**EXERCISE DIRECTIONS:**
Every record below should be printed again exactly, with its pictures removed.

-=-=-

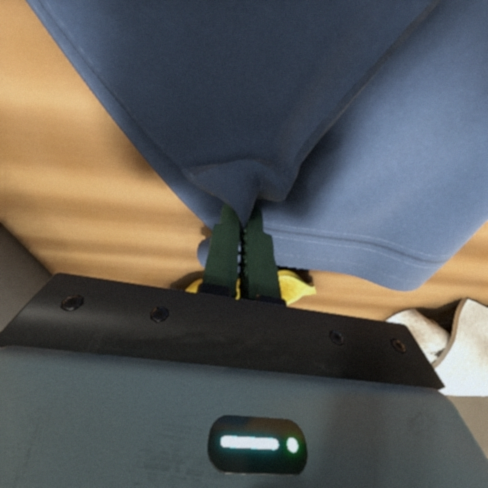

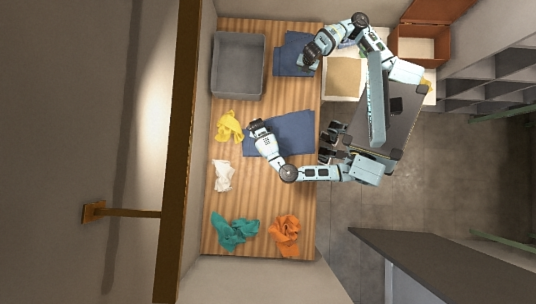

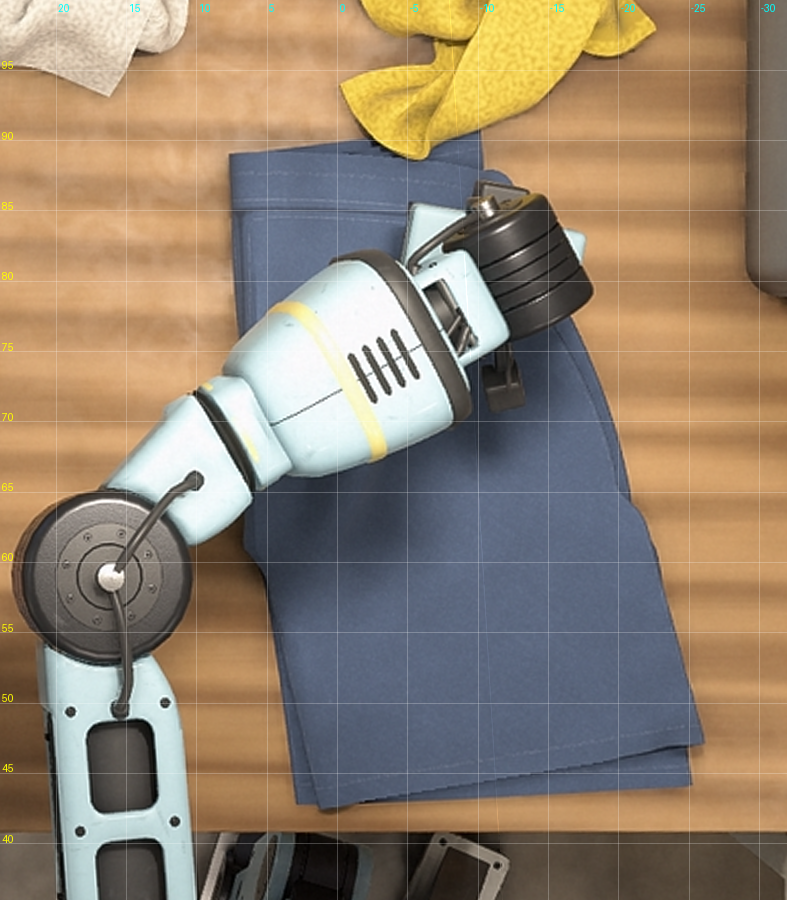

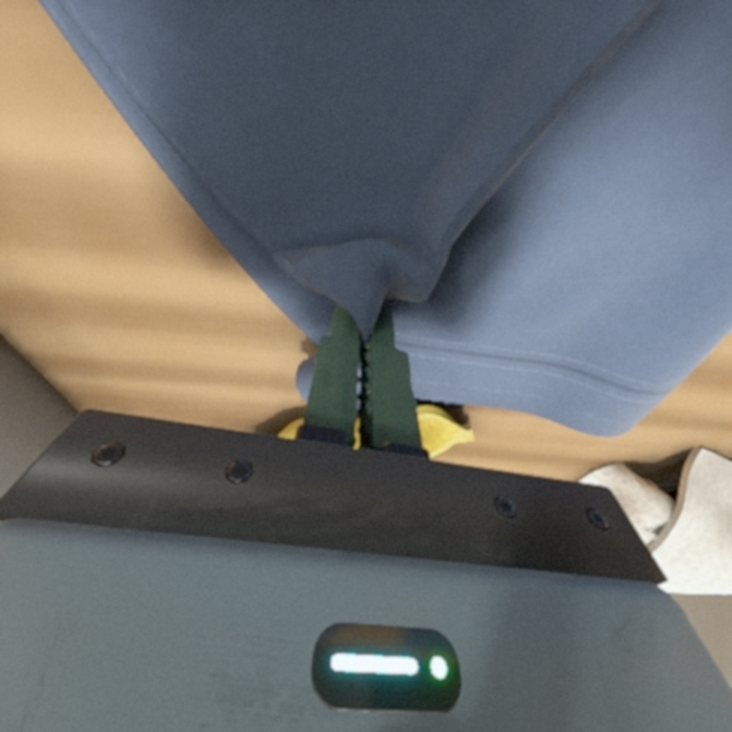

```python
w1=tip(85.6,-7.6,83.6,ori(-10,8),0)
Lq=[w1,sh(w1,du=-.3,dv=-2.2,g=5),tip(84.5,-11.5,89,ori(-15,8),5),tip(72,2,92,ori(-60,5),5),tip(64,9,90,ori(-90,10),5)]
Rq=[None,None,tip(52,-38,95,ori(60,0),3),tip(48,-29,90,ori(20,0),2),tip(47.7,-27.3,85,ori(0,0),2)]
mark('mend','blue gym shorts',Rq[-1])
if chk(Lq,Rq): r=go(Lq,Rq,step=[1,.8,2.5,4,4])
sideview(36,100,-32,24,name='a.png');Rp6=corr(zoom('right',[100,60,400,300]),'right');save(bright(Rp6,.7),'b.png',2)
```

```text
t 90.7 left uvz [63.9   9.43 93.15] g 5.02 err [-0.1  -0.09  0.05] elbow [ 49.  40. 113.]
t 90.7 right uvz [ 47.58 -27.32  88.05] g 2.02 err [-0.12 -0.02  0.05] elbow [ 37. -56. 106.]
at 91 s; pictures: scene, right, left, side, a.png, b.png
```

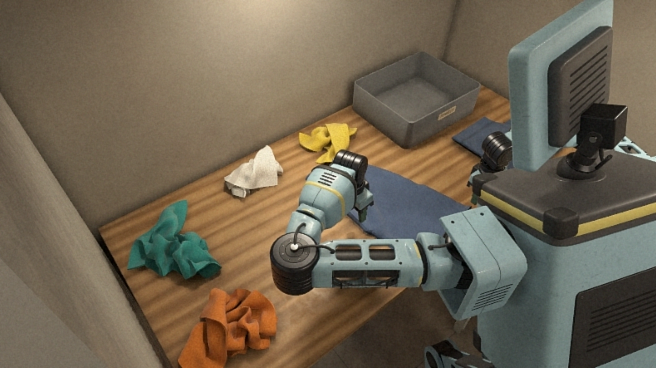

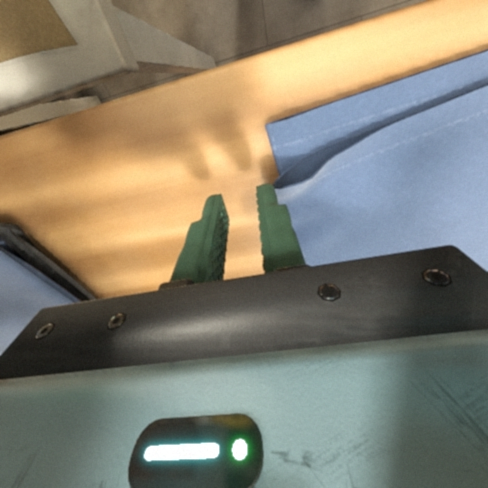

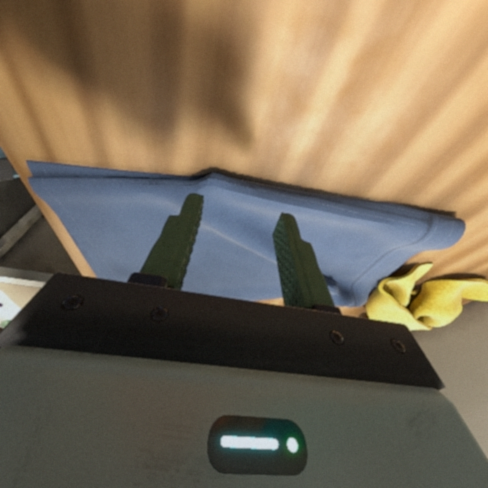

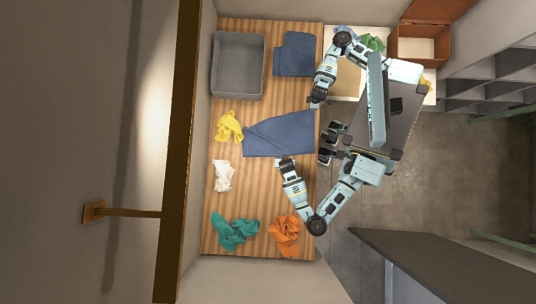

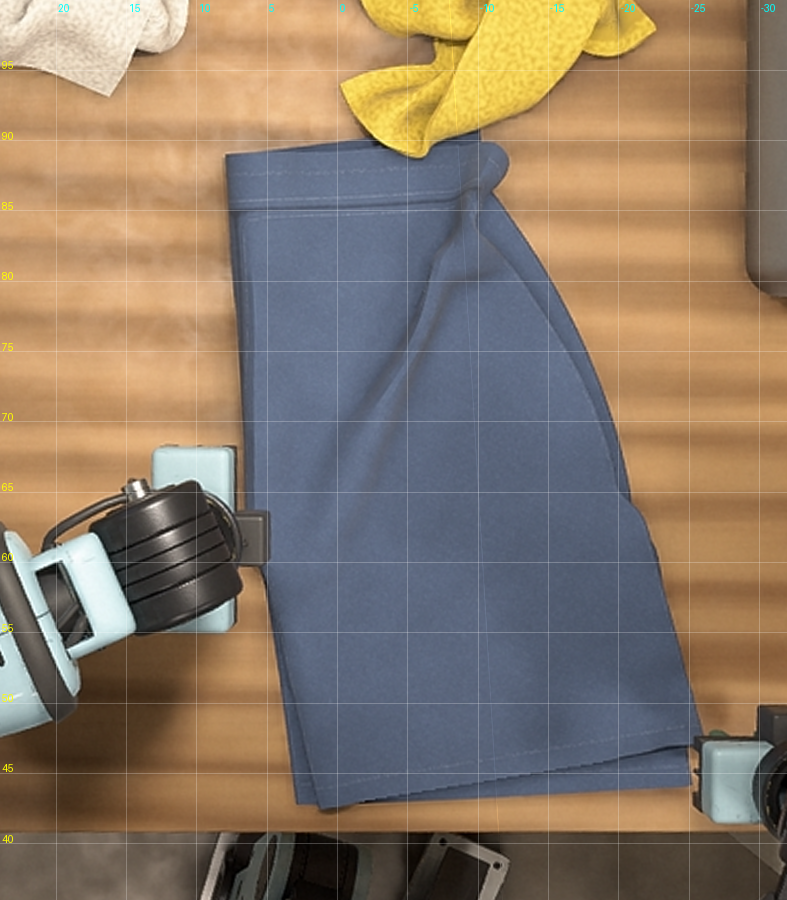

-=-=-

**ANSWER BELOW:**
```python
w1=tip(85.6,-7.6,83.6,ori(-10,8),0)
Lq=[w1,sh(w1,du=-.3,dv=-2.2,g=5),tip(84.5,-11.5,89,ori(-15,8),5),tip(72,2,92,ori(-60,5),5),tip(64,9,90,ori(-90,10),5)]
Rq=[None,None,tip(52,-38,95,ori(60,0),3),tip(48,-29,90,ori(20,0),2),tip(47.7,-27.3,85,ori(0,0),2)]
mark('mend','blue gym shorts',Rq[-1])
if chk(Lq,Rq): r=go(Lq,Rq,step=[1,.8,2.5,4,4])
sideview(36,100,-32,24,name='a.png');Rp6=corr(zoom('right',[100,60,400,300]),'right');save(bright(Rp6,.7),'b.png',2)
```

```text
t 90.7 left uvz [63.9   9.43 93.15] g 5.02 err [-0.1  -0.09  0.05] elbow [ 49.  40. 113.]
t 90.7 right uvz [ 47.58 -27.32  88.05] g 2.02 err [-0.12 -0.02  0.05] elbow [ 37. -56. 106.]
at 91 s; pictures: scene, right, left, side, a.png, b.png
```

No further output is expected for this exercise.